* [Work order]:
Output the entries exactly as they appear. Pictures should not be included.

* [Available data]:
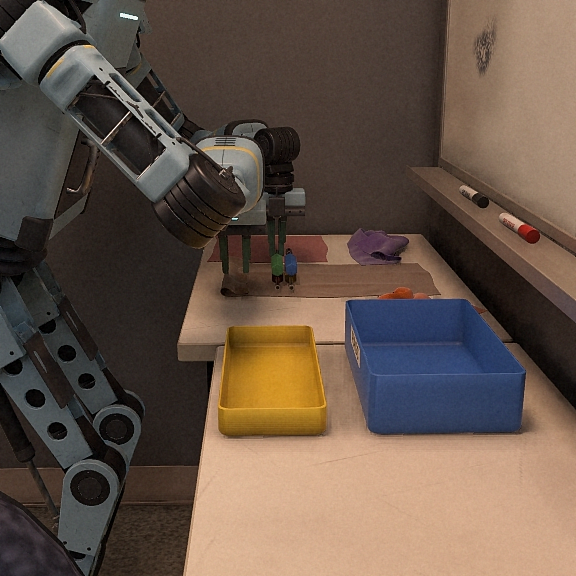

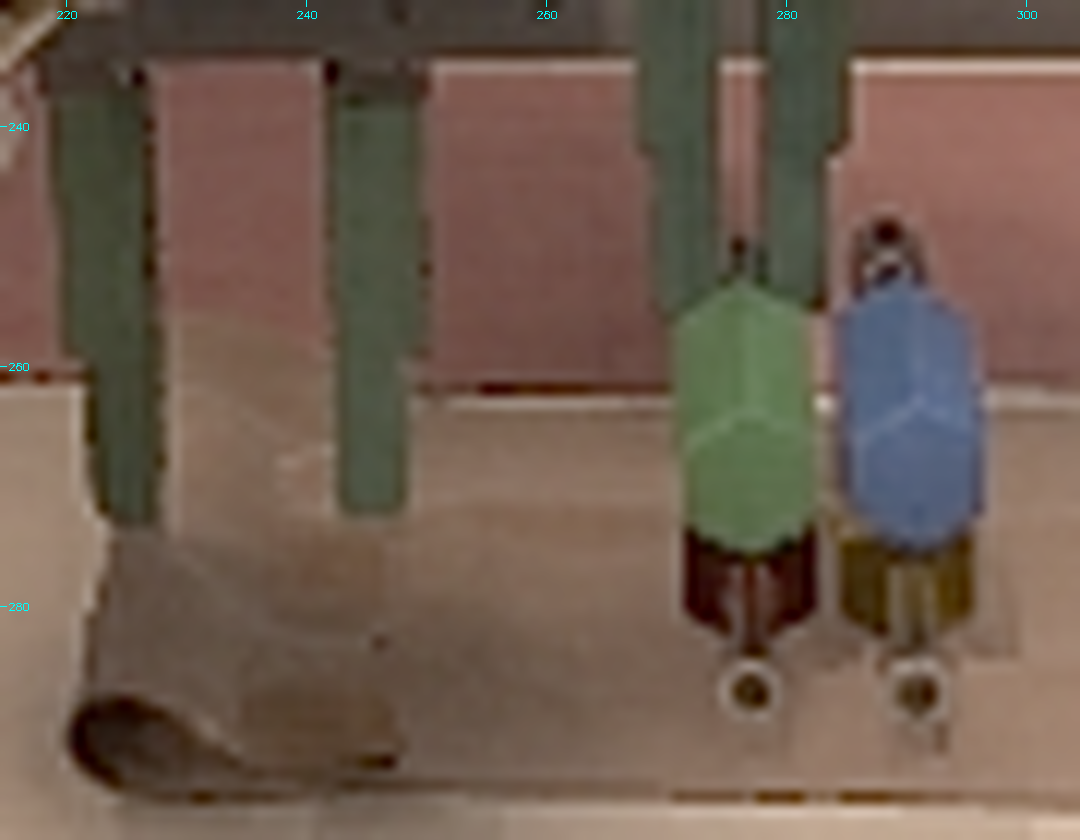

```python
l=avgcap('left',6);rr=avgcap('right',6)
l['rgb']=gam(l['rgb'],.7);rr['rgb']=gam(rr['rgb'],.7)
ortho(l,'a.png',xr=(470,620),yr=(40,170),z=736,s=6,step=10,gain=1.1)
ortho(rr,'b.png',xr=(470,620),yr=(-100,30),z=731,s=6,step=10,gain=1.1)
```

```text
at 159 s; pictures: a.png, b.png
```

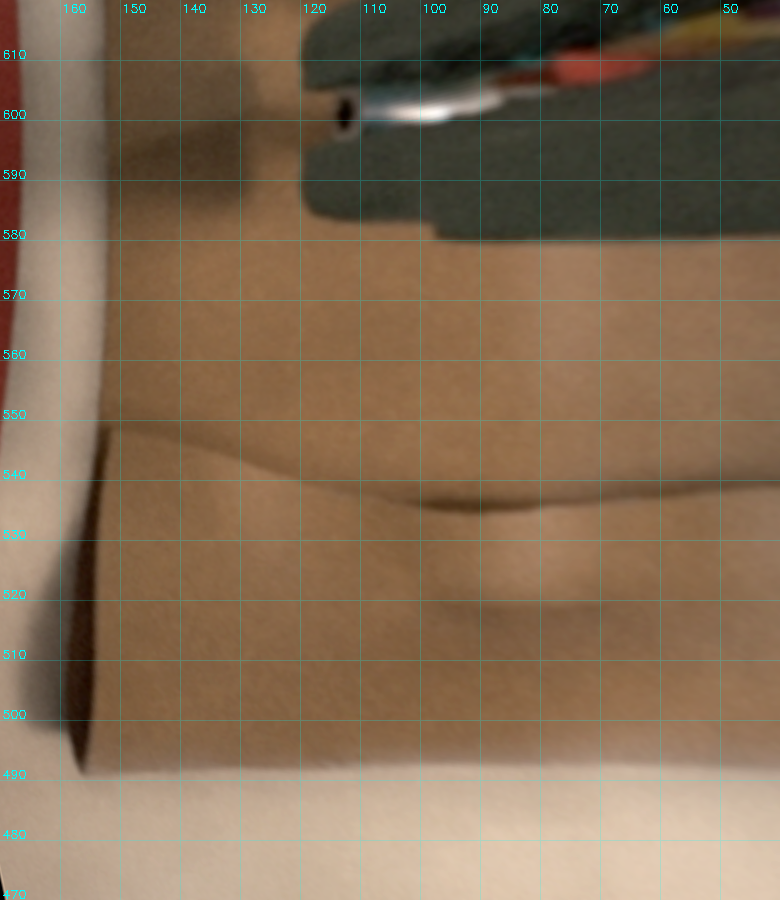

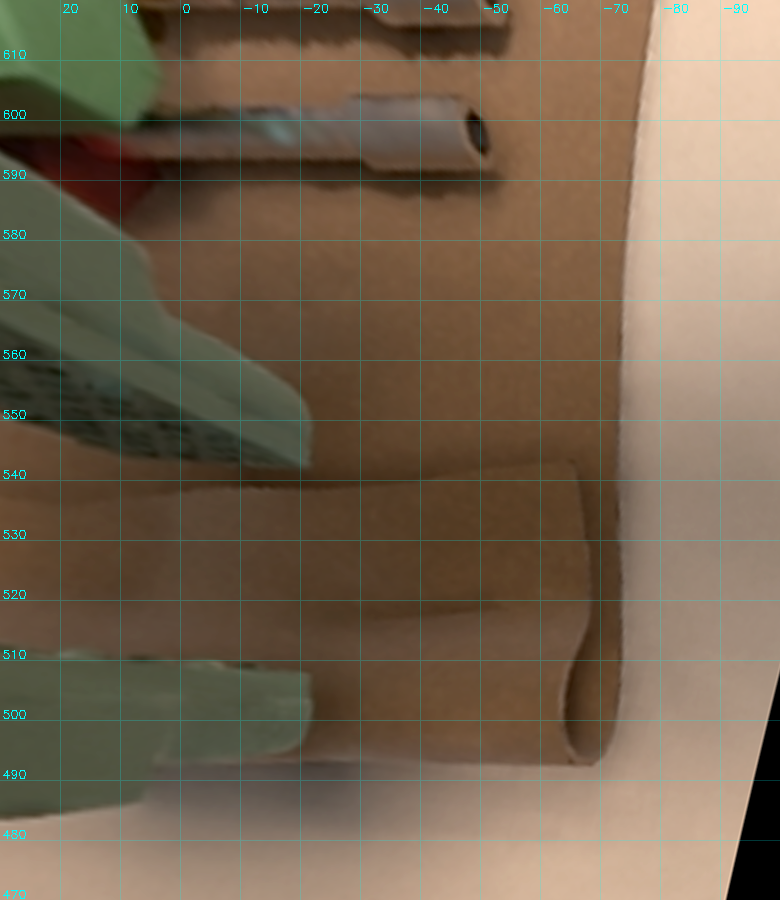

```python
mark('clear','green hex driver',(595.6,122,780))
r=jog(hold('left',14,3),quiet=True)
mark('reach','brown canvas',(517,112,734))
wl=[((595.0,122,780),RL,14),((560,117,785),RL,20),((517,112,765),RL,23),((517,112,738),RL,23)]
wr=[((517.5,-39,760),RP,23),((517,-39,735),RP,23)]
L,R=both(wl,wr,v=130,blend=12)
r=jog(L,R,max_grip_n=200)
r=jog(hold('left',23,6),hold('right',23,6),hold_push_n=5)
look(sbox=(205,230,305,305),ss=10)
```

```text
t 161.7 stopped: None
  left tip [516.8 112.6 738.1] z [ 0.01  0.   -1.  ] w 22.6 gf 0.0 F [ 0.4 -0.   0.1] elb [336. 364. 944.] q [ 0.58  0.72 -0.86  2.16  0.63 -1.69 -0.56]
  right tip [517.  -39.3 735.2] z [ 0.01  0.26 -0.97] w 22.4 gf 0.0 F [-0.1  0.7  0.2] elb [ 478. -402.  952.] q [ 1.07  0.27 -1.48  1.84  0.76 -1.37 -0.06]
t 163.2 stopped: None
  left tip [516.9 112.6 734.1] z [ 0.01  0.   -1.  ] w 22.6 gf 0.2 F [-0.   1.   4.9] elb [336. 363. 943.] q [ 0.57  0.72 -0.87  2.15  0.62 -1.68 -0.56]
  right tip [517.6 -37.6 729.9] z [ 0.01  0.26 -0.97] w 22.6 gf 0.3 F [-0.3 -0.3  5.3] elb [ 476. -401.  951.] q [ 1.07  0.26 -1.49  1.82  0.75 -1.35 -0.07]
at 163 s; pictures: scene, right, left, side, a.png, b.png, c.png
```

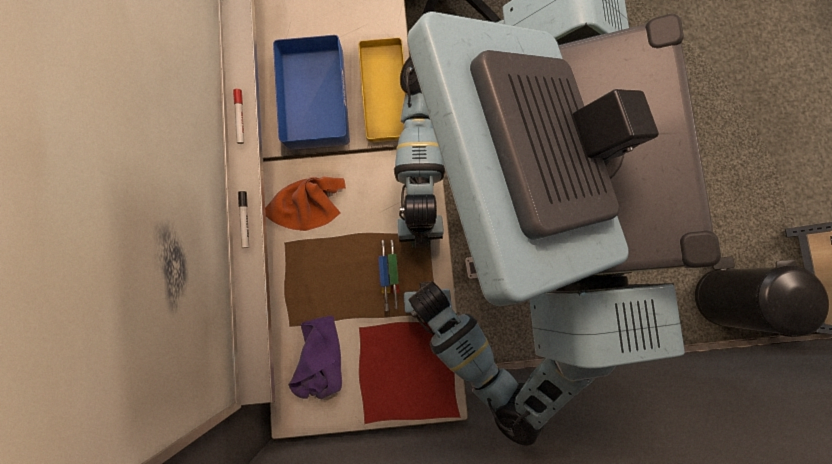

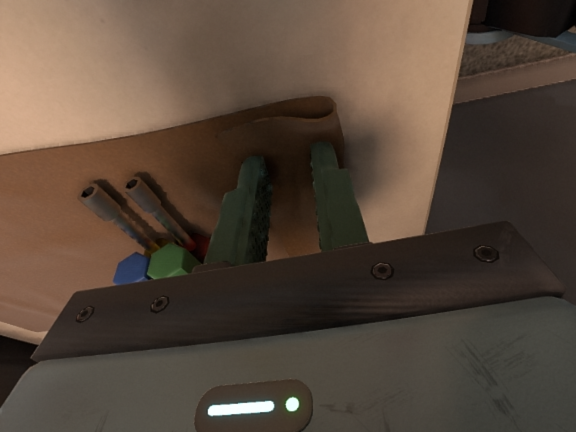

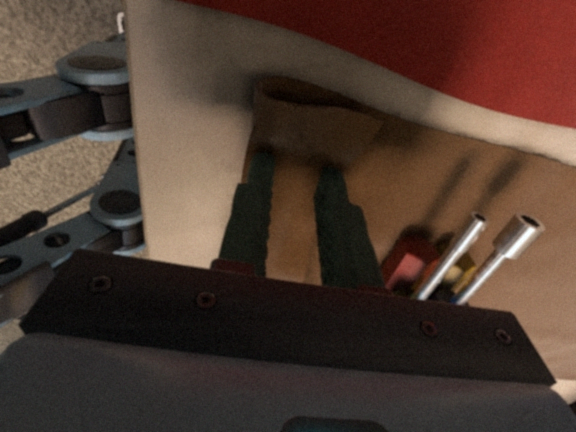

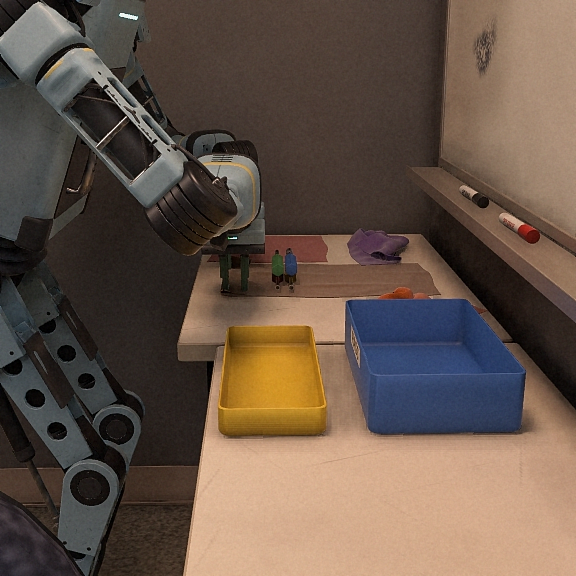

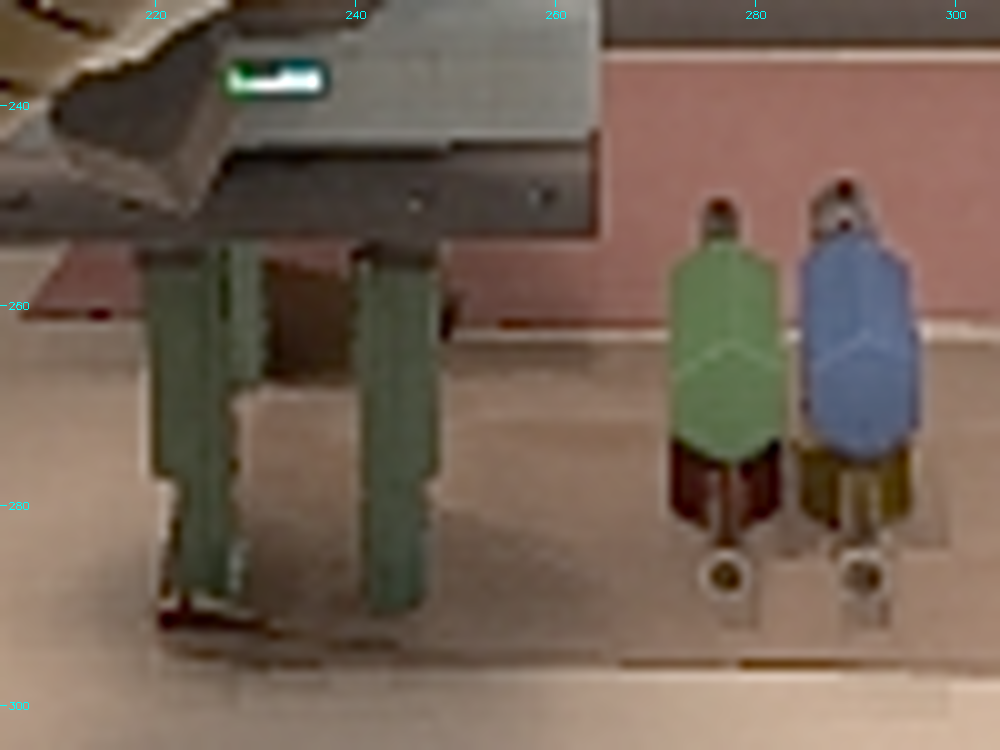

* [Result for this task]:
```python
l=avgcap('left',6);rr=avgcap('right',6)
l['rgb']=gam(l['rgb'],.7);rr['rgb']=gam(rr['rgb'],.7)
ortho(l,'a.png',xr=(470,620),yr=(40,170),z=736,s=6,step=10,gain=1.1)
ortho(rr,'b.png',xr=(470,620),yr=(-100,30),z=731,s=6,step=10,gain=1.1)
```

```text
at 159 s; pictures: a.png, b.png
```



```python
mark('clear','green hex driver',(595.6,122,780))
r=jog(hold('left',14,3),quiet=True)
mark('reach','brown canvas',(517,112,734))
wl=[((595.0,122,780),RL,14),((560,117,785),RL,20),((517,112,765),RL,23),((517,112,738),RL,23)]
wr=[((517.5,-39,760),RP,23),((517,-39,735),RP,23)]
L,R=both(wl,wr,v=130,blend=12)
r=jog(L,R,max_grip_n=200)
r=jog(hold('left',23,6),hold('right',23,6),hold_push_n=5)
look(sbox=(205,230,305,305),ss=10)
```

```text
t 161.7 stopped: None
  left tip [516.8 112.6 738.1] z [ 0.01  0.   -1.  ] w 22.6 gf 0.0 F [ 0.4 -0.   0.1] elb [336. 364. 944.] q [ 0.58  0.72 -0.86  2.16  0.63 -1.69 -0.56]
  right tip [517.  -39.3 735.2] z [ 0.01  0.26 -0.97] w 22.4 gf 0.0 F [-0.1  0.7  0.2] elb [ 478. -402.  952.] q [ 1.07  0.27 -1.48  1.84  0.76 -1.37 -0.06]
t 163.2 stopped: None
  left tip [516.9 112.6 734.1] z [ 0.01  0.   -1.  ] w 22.6 gf 0.2 F [-0.   1.   4.9] elb [336. 363. 943.] q [ 0.57  0.72 -0.87  2.15  0.62 -1.68 -0.56]
  right tip [517.6 -37.6 729.9] z [ 0.01  0.26 -0.97] w 22.6 gf 0.3 F [-0.3 -0.3  5.3] elb [ 476. -401.  951.] q [ 1.07  0.26 -1.49  1.82  0.75 -1.35 -0.07]
at 163 s; pictures: scene, right, left, side, a.png, b.png, c.png
```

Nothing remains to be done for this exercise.